Изменить размер шрифта - +

Или того хуже…

— Достаточно, — сказала Элиза себе, поднимаясь с кровати. — Довольно самокопания.

Сейчас ее отец должен быть в своем кабинете. Нужно поговорить с ним, пришло время для расплаты за свои поступки, как бы сказала ее мама.

Выйдя из комнаты, Элиза застыла на месте. Отец как раз выходил из своей спальни, и он тоже помедлил.

Прокашлявшись, она начала:

— Отец, я…

Он отвернулся, не сказав ни слова, подняв руку над плечом в классическом жесте «стой, где стоишь».

— Не сейчас.

— Когда, в таком случае? — требовательно спросила она.

Отец не ответил. Он просто пошел дальше по коридору, в сторону лестницы, и скрылся из виду.

Она не знала, как настоять на разговоре — оставалось только встать поперек дороги. И даже в таком случае, он, скорее всего, просто проедется по ней, как локомотив.

— Сукин сын, — прошипела она.

Может, самое время для переезда. Но он, без сомнений, оставит ее без содержания, и с чего, в таком случае, она будет платить по счетам?

Единственная причина, почему она смогла посещать университет, — это заслуженная стипендия, которая не могла покрыть оплату комнаты и стола.

Внезапно желание бросить что-нибудь заставило ее повернуться к антикварному столику. Эта ваза с цветами подойдет идеально, тонкое горлышко удачно ляжет в руку, веса воды и роз будет достаточно, чтобы дать ей ощущение, что она сможет нанести маломальский ущерб, но недостаточно, чтобы зашвырнуть вазу очень далеко.

Элиза перевела взгляд на дверь в спальню ее дяди и тети.

Дядя скоро выйдет, но тетя, без сомнений, еще спала. Обычно женщина поднималась к тому времени, когда Элиза уже возвращалась из университета; она вставала лишь за тем, чтобы сделать прическу и макияж, а потом снова возвращалась в постель. Едва ли похоже на жизнь, но после произошедшего с ее дочерью? После того, как они потеряли сына?

Элиза выругалась… а потом зашагала вперед.

Прежде чем она успела понять, она уже стояла перед дверью в спальню ее покойной кузины. Элиза словно издалека наблюдала, как рука обхватывает ручку и поворачивает ее. Толкнув дверь в комнату, она уловила запах парфюма Эллисон. «Яд» от Диор…старая-добрая классика, этот аромат хорошо подходил ей.

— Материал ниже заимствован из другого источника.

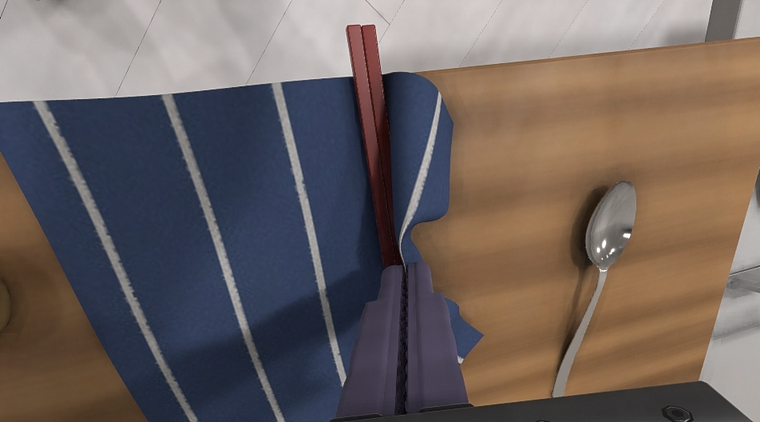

Элиза всегда считала, что если бы у фиолетового цвета был запах, он бы пах именно так.

Она бесшумно закрыла дверь за собой и щелкнула по выключателю.

Свет от хрустальной люстры в центре высокого потолка озарил комнату. Кровать стояла напротив, заправленная бледно-голубым бельем с белыми и золотыми элементами, на ней было столько подушек, что витрина в «Мэйси» нервно курила в сторонке. На стенах обои ручной работы от «Старк», c изображенной на них картиной — персиковые и желтые птички резвятся в ветвях цветущих фруктовых деревьев, такие часто можно встретить в садах в плодородное время года. На полу лежал плотный ковер бледно-кремового, практически белого цвета, окна обрамляли шторы, бледно-голубым цветом и воздушностью напоминавшие летнее платье.

Идеальный декор для спальни молодой женщины.

Но вещи Эллисон выделялись на общем фоне: черная мантия — атрибут жреца или почитателя демонов; хрустальный череп на полке над камином; книги в черных или кроваво-красных кожаных обложках разбросаны в дальнем углу, возле укрытого декоративной тканью тюфяка. Также здесь были широкие черные сапоги высотой выше колена… одна туфля с каблуком в виде пистолета… черные вещевые мешки, одному Богу известно, что в них лежало.

Было сложно не видеть в особом стиле жизни ее кузины выбоины на идеально выложенной мостовой. Но это позиция судьи, разве нет?

— Нельзя так думать — простонала Элиза, потирая затекшую шею.